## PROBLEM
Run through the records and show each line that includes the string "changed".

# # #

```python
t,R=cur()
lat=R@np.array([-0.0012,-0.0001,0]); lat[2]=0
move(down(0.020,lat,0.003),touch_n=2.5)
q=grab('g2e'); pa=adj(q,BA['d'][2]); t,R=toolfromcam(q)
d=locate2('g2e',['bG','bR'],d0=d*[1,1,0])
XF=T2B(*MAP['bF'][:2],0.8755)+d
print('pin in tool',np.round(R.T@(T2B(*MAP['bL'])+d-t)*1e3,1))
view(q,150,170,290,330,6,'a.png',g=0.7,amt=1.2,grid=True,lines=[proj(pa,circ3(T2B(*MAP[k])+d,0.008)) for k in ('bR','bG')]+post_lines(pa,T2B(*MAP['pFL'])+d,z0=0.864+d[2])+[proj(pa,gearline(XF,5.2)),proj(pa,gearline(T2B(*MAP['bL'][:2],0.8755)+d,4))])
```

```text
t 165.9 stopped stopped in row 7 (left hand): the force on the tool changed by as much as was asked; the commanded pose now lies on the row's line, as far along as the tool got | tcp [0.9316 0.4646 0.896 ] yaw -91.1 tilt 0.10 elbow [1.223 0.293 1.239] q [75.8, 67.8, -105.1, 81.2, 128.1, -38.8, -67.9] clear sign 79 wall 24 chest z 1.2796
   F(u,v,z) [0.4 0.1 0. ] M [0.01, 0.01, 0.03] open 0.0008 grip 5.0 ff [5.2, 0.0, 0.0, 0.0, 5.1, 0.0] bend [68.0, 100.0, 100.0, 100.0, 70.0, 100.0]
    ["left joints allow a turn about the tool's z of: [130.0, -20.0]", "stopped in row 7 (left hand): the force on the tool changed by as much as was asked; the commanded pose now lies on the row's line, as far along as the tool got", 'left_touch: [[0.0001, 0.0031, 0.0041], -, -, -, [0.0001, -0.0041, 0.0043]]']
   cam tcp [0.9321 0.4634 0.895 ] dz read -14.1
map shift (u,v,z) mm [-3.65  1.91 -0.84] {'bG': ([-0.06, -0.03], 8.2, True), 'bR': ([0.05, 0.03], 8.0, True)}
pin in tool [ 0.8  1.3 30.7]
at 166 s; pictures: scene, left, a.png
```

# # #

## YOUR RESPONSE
t 165.9 stopped stopped in row 7 (left hand): the force on the tool changed by as much as was asked; the commanded pose now lies on the row's line, as far along as the tool got | tcp [0.9316 0.4646 0.896 ] yaw -91.1 tilt 0.10 elbow [1.223 0.293 1.239] q [75.8, 67.8, -105.1, 81.2, 128.1, -38.8, -67.9] clear sign 79 wall 24 chest z 1.2796
    ["left joints allow a turn about the tool's z of: [130.0, -20.0]", "stopped in row 7 (left hand): the force on the tool changed by as much as was asked; the commanded pose now lies on the row's line, as far along as the tool got", 'left_touch: [[0.0001, 0.0031, 0.0041], -, -, -, [0.0001, -0.0041, 0.0043]]']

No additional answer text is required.